I named the band The Blames. A friend liked the name a lot. He even suggested the title for our first album: "Share The Blames." But the summer ended & we stopped practicing. It was obvious I wasn't going to be any good. One fellow moved cities with his wife & child. When I look back it seems like we played in a dingy, hot "practice space" a lot, but I'll bet it was just two or three times. They enjoyed smoking pot. I drank beer & chain-smoked cigarettes while I "drummed." I just don't have a natural aptitude for music. & I don't want to work toward it, to overcome my natural inability.

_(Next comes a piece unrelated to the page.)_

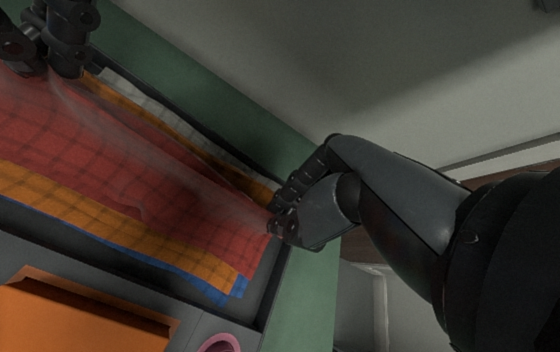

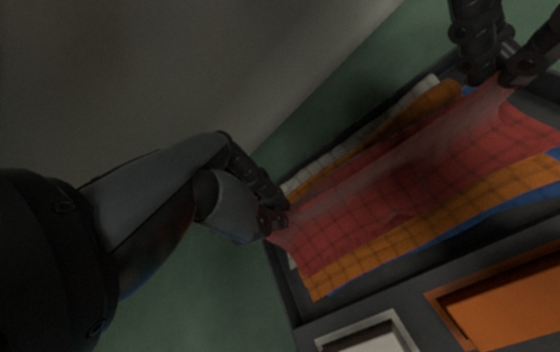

I am sometimes impressed by a drummer on a recording, even if he or she is a session drummer, only to discover that the drummer's resume is really, really dull. For example, I think the drumming on Dylan's "Blonde On Blonde" is transcendent. But the drummer, Kenny Buttrey, mainly recorded in Nashville for middle-of-the-road country or folk artists. The Allmusic Guide calls his drumming for Dylan "perhaps his most significant work."

Tomorrow's show won't focus on particular drummers. It'll be songs about drums & drumming, & drummers in general. There might be a drum solo, but it won't be what you'd expect. Or maybe you don't expect anything. I am perhaps too presumptuous. Like I do.

New Self Help Radio! Tomorrow live at 7:30 am on 88.1 fm in Lexington, on wrfl dot fm all over the place! & of course archived later on self help radio dot net! Drums. It's a fun word to say. Drums.